Dueño de un lenguaje fuertemente melancólico, mechado casi siempre con frases de extramuros, Julián Centeya, fue uno de los grandes poetas de la lunfardía porteña. Inagotable caminador de Buenos Aires, su memoria era algo así como un detallado inventario de boliches, de anécdotas jocosas y de tiernos, es decir tristes, pensamientos. Irónico prosista, de estilo paciente, cincelado al modo de los orefici (orfebre) florentinos, Centeya terminó por convertirse en un símbolo: su nombre, en efecto, no puede ser soslayado cuando se habla de la socarrona poesía ciudadana, y del popular tango. Claro que él se resistía a ser un mito; por eso, tal vez, es que esgrimía esa extraña costumbre de presentarse con un título lapidario: «Julián Centeya, masajista y poeta», solía bromear invariablemente cada vez que daba la mano, cálida, siempre dispuesta al apretón solidario.

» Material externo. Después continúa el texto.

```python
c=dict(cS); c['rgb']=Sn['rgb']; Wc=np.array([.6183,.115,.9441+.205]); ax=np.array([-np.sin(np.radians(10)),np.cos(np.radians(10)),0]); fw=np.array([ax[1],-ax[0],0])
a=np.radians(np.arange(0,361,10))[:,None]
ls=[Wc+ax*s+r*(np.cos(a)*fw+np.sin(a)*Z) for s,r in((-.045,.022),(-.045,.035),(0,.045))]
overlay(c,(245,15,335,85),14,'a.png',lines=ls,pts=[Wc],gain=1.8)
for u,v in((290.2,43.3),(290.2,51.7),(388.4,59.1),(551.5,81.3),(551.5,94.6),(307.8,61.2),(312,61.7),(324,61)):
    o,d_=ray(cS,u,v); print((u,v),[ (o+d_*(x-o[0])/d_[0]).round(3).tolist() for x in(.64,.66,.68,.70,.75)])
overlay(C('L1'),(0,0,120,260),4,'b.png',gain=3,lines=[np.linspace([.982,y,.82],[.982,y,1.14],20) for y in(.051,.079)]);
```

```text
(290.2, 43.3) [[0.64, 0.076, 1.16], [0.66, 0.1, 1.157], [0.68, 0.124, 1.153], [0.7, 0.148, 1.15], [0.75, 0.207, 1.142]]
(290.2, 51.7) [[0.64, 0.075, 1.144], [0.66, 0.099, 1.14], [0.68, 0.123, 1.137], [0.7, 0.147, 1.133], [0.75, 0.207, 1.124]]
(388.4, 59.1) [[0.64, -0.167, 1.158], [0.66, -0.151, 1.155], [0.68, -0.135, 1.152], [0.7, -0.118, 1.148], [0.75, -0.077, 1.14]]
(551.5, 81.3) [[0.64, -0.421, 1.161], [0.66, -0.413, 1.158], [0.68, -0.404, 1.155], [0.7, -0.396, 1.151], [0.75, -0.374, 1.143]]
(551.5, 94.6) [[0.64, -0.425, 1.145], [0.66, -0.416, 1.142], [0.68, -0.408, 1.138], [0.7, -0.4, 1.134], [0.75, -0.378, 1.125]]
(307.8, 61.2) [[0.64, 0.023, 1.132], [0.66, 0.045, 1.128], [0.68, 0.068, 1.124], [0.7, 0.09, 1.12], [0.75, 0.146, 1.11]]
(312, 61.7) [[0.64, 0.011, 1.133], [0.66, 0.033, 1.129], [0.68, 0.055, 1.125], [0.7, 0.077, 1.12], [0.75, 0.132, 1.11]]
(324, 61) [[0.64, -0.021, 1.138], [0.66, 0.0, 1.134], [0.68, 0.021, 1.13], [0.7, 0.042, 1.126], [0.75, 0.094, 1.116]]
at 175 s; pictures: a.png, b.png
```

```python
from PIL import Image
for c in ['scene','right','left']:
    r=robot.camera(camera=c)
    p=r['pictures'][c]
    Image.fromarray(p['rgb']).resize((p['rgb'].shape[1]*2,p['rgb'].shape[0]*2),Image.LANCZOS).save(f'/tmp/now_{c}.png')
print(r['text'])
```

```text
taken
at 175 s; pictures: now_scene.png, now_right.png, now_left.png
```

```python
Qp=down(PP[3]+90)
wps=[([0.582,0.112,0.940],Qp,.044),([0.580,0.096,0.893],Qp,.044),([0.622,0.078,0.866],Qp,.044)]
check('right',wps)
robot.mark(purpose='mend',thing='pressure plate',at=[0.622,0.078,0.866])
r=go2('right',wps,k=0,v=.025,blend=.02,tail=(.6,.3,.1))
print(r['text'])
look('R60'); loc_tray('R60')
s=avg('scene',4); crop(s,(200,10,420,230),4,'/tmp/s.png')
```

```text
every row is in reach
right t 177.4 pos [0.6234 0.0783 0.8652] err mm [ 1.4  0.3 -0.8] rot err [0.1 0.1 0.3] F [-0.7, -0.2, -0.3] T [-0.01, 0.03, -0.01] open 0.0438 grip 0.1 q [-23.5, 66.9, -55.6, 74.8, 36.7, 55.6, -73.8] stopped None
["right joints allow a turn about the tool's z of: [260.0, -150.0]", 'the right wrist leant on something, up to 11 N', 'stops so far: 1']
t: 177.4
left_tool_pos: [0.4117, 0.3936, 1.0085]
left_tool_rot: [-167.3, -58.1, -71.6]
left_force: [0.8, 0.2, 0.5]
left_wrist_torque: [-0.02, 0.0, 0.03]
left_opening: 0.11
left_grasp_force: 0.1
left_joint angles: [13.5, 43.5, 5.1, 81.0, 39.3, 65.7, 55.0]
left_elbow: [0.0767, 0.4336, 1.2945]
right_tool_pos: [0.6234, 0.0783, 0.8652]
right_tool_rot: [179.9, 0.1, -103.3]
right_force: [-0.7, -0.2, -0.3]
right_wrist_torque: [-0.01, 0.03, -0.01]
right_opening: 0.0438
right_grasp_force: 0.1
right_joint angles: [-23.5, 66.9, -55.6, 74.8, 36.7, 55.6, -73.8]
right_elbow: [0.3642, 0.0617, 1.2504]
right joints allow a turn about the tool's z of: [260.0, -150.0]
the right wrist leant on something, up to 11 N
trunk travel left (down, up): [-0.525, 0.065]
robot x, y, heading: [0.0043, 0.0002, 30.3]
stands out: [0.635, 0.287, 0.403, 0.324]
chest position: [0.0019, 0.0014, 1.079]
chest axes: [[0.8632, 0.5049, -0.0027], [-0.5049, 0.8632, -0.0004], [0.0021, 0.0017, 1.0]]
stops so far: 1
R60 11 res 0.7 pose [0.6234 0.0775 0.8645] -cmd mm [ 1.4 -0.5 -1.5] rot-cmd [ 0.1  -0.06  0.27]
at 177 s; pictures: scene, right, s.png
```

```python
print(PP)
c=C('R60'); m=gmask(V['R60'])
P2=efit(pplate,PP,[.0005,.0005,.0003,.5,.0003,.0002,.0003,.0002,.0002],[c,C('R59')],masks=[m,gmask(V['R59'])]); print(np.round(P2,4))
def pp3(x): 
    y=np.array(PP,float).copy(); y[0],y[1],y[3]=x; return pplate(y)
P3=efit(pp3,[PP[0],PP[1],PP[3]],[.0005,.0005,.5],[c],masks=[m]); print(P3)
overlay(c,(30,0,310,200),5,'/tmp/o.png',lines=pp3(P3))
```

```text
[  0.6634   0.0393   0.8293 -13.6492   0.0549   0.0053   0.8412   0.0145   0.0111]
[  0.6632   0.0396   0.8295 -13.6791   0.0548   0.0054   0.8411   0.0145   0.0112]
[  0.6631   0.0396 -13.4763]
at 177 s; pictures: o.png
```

El periodista Daniel Pla de la publicación semanal Revista Siete Días Ilustrados logró conversar con este enigmático relator costumbrista y personaje de Buenos Aires, que expuso en un artículo publicado el lunes 11 de diciembre de 1972.
«Su testimonio adquiere un cierto valor ineludible, lúcido testigo de su época, Centeya es un narrador admirable, rodeado de bullangueros fantasmas parlanchines, que no vacilan en apelar a sus más añejos recuerdos para armar una crónica sabrosa, donde la cronología cede paso a la juguetona, chispeante picaresca criolla.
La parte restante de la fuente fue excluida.